Vimos isso fortemente no ano passado em relação ao debate das queimadas na Amazônia. Também existe no país a concepção de que inovação e disrupção de mercado seriam necessariamente ESG, o que não é correto: nem toda inovação e nem toda disrupção geram externalidades positivas para a sociedade como um todo, mesmo que gerem valor para os empreendedores e o grupo de clientes.
Tive a oportunidade de participar de uma dessas discussões, em uma sessão paralela do Davos Virtual. Dividi o debate com o Head Global de ESG da farmacêutica Pfizer, o Diretor de Impacto Humano de Humanitário da Salesforce e a Vice-presidente de Desenvolvimento Sustentável da consultoria Wood Plc. O tema da mesa era o papel que a informação teria na construção desse reset.

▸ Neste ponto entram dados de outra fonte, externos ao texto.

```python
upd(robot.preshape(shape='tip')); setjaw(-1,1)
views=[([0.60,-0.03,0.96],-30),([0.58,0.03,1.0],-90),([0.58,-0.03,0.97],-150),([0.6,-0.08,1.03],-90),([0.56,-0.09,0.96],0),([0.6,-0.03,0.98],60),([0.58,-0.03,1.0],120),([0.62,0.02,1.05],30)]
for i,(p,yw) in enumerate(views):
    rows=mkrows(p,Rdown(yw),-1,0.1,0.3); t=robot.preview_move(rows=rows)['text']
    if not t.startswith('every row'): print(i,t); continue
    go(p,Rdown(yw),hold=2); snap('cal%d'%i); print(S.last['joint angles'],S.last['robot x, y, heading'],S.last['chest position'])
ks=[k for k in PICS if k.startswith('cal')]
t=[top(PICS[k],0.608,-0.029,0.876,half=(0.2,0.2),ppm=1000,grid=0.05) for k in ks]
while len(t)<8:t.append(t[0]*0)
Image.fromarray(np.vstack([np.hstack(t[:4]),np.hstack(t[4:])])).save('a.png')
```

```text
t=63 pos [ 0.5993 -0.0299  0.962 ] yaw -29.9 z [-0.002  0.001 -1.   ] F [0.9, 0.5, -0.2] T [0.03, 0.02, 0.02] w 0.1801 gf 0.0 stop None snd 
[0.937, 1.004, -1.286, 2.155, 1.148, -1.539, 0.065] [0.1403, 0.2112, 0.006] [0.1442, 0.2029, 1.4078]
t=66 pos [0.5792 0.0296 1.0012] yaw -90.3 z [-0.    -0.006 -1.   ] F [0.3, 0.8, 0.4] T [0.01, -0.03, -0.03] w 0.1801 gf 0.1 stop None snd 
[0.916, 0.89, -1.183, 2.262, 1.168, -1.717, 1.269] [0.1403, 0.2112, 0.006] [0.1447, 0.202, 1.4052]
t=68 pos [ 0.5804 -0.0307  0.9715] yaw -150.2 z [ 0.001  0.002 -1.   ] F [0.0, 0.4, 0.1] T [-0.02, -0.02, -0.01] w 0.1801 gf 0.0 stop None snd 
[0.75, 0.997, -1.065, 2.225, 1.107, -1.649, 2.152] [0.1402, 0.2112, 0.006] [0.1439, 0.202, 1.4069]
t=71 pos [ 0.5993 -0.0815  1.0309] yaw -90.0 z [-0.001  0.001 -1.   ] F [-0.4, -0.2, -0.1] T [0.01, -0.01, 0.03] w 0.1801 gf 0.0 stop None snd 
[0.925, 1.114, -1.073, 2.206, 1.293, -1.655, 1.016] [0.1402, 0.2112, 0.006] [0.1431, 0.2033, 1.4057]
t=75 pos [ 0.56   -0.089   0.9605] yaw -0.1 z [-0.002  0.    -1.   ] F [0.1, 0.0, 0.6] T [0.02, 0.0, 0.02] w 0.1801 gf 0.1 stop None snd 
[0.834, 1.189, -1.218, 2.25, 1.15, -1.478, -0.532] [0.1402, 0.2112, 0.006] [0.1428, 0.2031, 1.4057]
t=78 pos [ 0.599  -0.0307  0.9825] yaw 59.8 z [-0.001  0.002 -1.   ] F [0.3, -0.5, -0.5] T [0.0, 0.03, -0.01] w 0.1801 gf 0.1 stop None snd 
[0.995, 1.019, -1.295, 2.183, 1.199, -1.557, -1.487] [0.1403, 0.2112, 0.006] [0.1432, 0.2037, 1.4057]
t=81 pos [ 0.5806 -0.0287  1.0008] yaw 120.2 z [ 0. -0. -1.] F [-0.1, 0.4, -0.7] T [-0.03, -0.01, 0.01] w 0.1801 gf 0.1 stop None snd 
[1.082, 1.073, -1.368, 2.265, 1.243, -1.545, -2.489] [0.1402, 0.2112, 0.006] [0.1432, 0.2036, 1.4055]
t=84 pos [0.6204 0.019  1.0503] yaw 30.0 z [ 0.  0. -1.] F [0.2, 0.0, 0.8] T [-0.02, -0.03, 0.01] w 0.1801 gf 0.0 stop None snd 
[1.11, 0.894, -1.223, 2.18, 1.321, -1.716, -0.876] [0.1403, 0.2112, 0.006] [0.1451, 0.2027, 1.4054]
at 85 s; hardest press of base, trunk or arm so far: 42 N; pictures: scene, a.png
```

Ficou muito claro para mim que o grande avanço na ESG, que vai ser o catalisador desse reset, é a informação. É a partir da disponibilidade e da capacidade que temos hoje de analisar um número quase infindável de dados que vai ser possível quantificar o impacto social não econômico de cada produto, e, a partir daí, o consumidor vai reagir positiva ou negativamente. Até o mesmo o governo vai ser capaz de traçar políticas públicas customizadas para cada produto.
Essa reconfiguração será uma transformação para uma forma diferente de fazer negócios, medida não apenas pelas lentes estreitas do lucro e do crescimento do PIB, mas por meio de outras referências importantes que afirmarão a relevância das externalidades não-financeiras.
Em um futuro não muito distante, vamos poder checar, da mesma maneira como se checam as calorias de um iogurte na sua embalagem, qual é o índice de contribuição social daquele produto para a sociedade, o qual vai envolver o processo produtivo, ingredientes, embalagem, tudo compilado e indicado com um índice que inevitavelmente será definido universalmente.
Será essa ampla disponibilidade de informações que vai motivar a mudança de postura nas empresas, pois "o sapo não pula por boniteza, mas porém por precisão", como ensinou o poeta Guimarães Rosa.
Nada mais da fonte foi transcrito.